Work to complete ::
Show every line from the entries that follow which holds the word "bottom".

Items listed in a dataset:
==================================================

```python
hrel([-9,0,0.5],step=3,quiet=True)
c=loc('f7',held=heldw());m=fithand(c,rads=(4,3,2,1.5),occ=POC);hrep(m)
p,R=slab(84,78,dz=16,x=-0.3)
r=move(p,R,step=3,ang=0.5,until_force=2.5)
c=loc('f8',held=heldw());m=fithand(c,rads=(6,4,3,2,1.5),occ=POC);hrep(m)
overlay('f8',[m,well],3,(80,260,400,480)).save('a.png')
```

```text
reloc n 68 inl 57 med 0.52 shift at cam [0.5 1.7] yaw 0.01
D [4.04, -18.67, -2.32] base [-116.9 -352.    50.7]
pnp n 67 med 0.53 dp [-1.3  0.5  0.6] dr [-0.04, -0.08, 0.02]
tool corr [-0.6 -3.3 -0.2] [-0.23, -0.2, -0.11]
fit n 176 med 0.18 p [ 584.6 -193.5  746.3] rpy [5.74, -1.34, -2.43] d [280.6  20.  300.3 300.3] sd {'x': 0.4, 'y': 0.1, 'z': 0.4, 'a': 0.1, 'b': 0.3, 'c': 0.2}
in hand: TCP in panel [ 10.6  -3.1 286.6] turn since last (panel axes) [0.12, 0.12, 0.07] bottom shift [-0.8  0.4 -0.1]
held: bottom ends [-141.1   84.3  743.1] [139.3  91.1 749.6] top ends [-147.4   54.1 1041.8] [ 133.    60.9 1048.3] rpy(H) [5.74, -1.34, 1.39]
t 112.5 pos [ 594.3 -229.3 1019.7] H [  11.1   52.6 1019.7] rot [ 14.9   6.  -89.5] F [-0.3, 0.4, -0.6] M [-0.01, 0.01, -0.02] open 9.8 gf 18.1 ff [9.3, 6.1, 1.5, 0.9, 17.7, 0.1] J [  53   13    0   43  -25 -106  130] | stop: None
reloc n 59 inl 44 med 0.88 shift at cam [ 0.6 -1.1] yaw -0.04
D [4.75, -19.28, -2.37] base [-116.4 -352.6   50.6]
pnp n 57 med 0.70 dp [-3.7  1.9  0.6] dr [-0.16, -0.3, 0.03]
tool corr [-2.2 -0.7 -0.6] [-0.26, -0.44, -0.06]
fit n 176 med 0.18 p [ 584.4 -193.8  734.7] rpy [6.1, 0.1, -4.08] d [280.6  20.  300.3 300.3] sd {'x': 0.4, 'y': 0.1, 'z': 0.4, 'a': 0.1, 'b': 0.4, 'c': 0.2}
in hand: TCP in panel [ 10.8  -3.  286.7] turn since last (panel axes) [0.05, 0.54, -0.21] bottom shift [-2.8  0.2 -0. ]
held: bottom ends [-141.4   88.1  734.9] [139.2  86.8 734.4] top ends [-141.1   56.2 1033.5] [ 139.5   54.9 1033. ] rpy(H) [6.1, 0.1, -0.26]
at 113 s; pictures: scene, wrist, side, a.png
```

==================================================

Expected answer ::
in hand: TCP in panel [ 10.6  -3.1 286.6] turn since last (panel axes) [0.12, 0.12, 0.07] bottom shift [-0.8  0.4 -0.1]
held: bottom ends [-141.1   84.3  743.1] [139.3  91.1 749.6] top ends [-147.4   54.1 1041.8] [ 133.    60.9 1048.3] rpy(H) [5.74, -1.34, 1.39]
in hand: TCP in panel [ 10.8  -3.  286.7] turn since last (panel axes) [0.05, 0.54, -0.21] bottom shift [-2.8  0.2 -0. ]
held: bottom ends [-141.4   88.1  734.9] [139.2  86.8 734.4] top ends [-141.1   56.2 1033.5] [ 139.5   54.9 1033. ] rpy(H) [6.1, 0.1, -0.26]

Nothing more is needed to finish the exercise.